Which policies perform acceptably well across many plausible futures?

This is the logic of robust decision-making.

Instead of:

  • choosing the best policy for one forecast,

we ask:

  • which strategies avoid catastrophe,
  • across a wide range of unknowns.

This shifts emphasis toward:

  • precaution,
  • diversity,
  • resilience,
  • and reversibility.

Risk inside Earth–economy models

Earth–economy models address uncertainty by:

  • running scenarios rather than single forecasts,
  • varying:
    • climate sensitivity,
    • technology costs,
    • ecological response,
    • policy effectiveness,
  • exploring distributions of outcomes.

They can represent:

  • threshold damages,
  • regime shifts,
  • and nonlinear feedbacks.

Outputs become:

  • ranges,
  • fan charts,
  • and robustness metrics.

This allows questions like:

  • Which policies avoid worst-case outcomes?
  • Which paths keep inclusive wealth positive under pessimistic assumptions?
  • Which strategies fail under plausible shocks?
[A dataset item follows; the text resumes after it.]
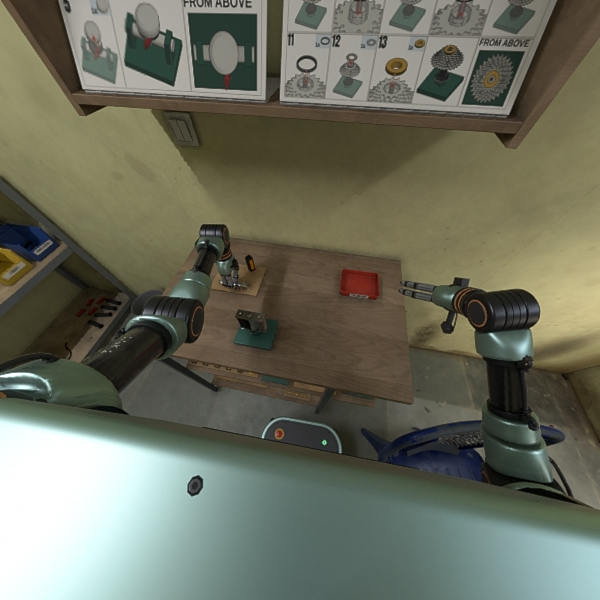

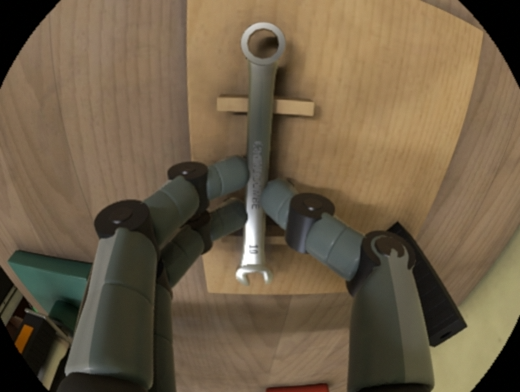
The model becomes a stress-testing environment for the future.


A simple thought experiment

Suppose two climate strategies:

  • Strategy A: minimal action now, aggressive response later.
  • Strategy B: steady mitigation and adaptation now.

Under optimistic assumptions:

  • A looks cheaper.
  • B looks cautious.

Under pessimistic assumptions:

  • A crosses a tipping point.
  • B avoids it.

If probabilities are unknown, expected-value reasoning is fragile.

A robust strategy favors B—not because it is optimal in a single future,
but because it avoids irreversible failure across many.


The Doughnut perspective

The Doughnut defines boundaries:

  • falling below the social foundation,
  • overshooting ecological ceilings.

Tipping points make those boundaries sharp.

They remind us:

Some lines cannot be crossed and then negotiated back.

Risk-aware policy therefore aims to:

  • keep society well inside the safe-and-just space,
  • not merely graze its edges.

Earth–economy modeling gives us a way to test whether policies do that.


Open resources you can remix for this chapter

All are compatible with a CC BY-NC-SA Quarto book.

  • Natural Resources Sustainability: An Introductory Synthesis (CC BY-NC-SA)
    Use for: sustainability, resilience, and systems framing.
    https://uen.pressbooks.pub/naturalresourcessustainability/

  • Principles of Economics (UMN Libraries Publishing, CC BY-NC-SA)
    Use for: risk, intertemporal choice, and uncertainty basics.
    https://open.umn.edu/opentextbooks/textbooks/principles-of-economics

  • InTeGrate teaching materials (many CC BY-NC-SA)
    Use for: climate risk, resilience, and scenario exercises.
    https://serc.carleton.edu/integrate/teaching_materials/index.html


Exercises

  1. Risk vs uncertainty.
    Give one example of a risk and one example of deep uncertainty in environmental policy.

  2. Irreversibility.
    Describe an environmental change that cannot easily be undone.
    How should this affect policy timing?

  3. Robustness.
    Choose a climate or conservation policy.
    Describe how you would test whether it is robust across uncertain futures.